After a daylong session with more twists and turns than a train heading up a mountain pass, council members voted 7-2 to designate a fixed-guideway system, using either buses or rail, that supporters say will shape and guide O'ahu's growth for generations to come.

"It's going to give us the ability and means to improve the quality of life in Honolulu for years to come," said Mayor Mufi Hannemann, who for two years has shepherded the transit project through public and political ups and downs. "It's the best Christmas present one could have asked for."

Yesterday's vote to pick a locally preferred alternative clears the way for the city to move forward on a transit project that has been considered and stalled in one form or another for more than three decades. Hannemann said he hopes to begin construction on a transit line by 2009, with a first segment open for ridership by 2012.

The decision drew enthusiastic approval from residents of traffic-clogged West O'ahu, who had feared right up until the last minute that the transit line would bypass their communities.

Instead, several council members reversed their positions on the preferred route at the 11th hour after hearing impassioned pleas from some of the 130 people who had signed up to testify.

"It was the fantastic response from the community that carried the day," said Councilman Todd Apo, who championed an alignment favored by the city administration that would start in Kapolei and wind through the developing areas of Kalaeloa and North-South Road before turning toward town.

"I'm not one to push changes down the community's throat," said Councilwoman Ann Kobayashi, who late in the day backed off a proposed route that would go through urban Kapolei and include a spur partly down North-South Road.

DECISION FOR LATER

In the end, council members left a decision on the final alignment up to the city administration, saying that the designated route could include both West O'ahu alignments as well as two possible routes through Salt Lake and Honolulu International Airport.

"It helps out 'Ewa and 'Ewa Beach, and it won't make that much difference for the folks coming in from Wai'anae. And it will serve more people that way," said Tesha Malama, a former 'Ewa Neighborhood Board member.

With the Kalaeloa plan in place, it would take someone in 'Ewa Beach about five minutes to drive to a transit station; under the other plan, the same person would have to drive about 35 to 45 minutes to reach the first park-and-ride facility along a transit line, she said.

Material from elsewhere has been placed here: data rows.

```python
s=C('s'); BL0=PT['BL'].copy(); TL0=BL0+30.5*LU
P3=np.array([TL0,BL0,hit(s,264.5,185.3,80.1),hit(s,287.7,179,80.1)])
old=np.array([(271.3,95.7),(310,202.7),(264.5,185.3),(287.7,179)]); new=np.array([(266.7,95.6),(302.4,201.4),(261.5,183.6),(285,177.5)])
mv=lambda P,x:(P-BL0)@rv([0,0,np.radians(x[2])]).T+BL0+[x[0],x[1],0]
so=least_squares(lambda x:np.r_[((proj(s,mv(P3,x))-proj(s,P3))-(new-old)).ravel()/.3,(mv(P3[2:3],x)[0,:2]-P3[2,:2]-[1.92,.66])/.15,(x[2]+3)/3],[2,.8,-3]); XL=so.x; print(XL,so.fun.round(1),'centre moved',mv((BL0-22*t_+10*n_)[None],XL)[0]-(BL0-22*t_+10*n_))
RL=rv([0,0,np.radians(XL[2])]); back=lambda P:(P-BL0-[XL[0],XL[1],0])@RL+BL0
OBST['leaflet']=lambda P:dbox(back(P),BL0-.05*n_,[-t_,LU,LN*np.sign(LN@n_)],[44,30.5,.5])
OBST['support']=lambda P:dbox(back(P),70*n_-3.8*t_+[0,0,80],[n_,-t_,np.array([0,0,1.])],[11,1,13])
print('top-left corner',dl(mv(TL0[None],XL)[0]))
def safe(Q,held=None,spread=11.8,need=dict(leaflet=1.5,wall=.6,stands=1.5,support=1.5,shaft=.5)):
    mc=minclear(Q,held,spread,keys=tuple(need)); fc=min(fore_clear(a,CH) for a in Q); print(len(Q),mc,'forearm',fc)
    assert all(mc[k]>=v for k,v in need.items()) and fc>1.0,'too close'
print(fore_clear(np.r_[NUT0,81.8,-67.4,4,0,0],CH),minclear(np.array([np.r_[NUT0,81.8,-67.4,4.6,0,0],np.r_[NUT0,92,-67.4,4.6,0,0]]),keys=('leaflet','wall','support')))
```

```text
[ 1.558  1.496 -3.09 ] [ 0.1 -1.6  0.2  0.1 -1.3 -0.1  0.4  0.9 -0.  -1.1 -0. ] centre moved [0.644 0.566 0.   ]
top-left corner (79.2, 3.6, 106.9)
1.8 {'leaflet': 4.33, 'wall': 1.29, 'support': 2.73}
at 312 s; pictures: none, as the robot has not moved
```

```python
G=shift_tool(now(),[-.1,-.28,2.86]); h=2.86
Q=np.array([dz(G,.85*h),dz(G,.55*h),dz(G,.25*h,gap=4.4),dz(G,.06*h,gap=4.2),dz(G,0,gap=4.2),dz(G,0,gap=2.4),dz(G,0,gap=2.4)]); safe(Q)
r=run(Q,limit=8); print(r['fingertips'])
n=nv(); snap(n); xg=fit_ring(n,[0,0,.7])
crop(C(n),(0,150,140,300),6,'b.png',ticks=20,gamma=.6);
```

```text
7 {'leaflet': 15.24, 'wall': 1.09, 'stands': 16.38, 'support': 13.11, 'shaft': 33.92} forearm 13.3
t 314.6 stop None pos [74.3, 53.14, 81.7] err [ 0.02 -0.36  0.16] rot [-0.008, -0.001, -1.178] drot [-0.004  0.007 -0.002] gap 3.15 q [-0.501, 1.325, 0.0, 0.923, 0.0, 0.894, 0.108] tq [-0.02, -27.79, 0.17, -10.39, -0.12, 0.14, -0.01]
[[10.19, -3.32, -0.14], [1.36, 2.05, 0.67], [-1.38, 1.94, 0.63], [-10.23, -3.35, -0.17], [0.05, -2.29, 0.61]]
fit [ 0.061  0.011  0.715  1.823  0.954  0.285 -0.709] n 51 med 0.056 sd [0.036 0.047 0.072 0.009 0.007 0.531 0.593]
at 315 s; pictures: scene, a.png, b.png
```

If the entire route is built, it will be more than 30 miles long, include more than three dozen stations and cost at least $5 billion.

However, the bill passed yesterday includes a provision that bars the city from spending more money on the rail than it can raise through an excise tax increase, federal grants, and state and private development funds.

"We're all going to keep an eye on it to make sure it's done correctly," Apo said.

Hannemann said the city can reasonably expect to raise about $3.6 billion from the first two funding sources.

"We will continue to be prudent in our assessment of what we can afford," he said. That means the city will have to decide which portion of the line will be built first and which will have to wait until more funds become available.

Those voting in favor yesterday were City Council Chairman Donovan Dela Cruz, Apo, Kobayashi, Romy Cachola, Nestor Garcia, Gary Okino and Rod Tam.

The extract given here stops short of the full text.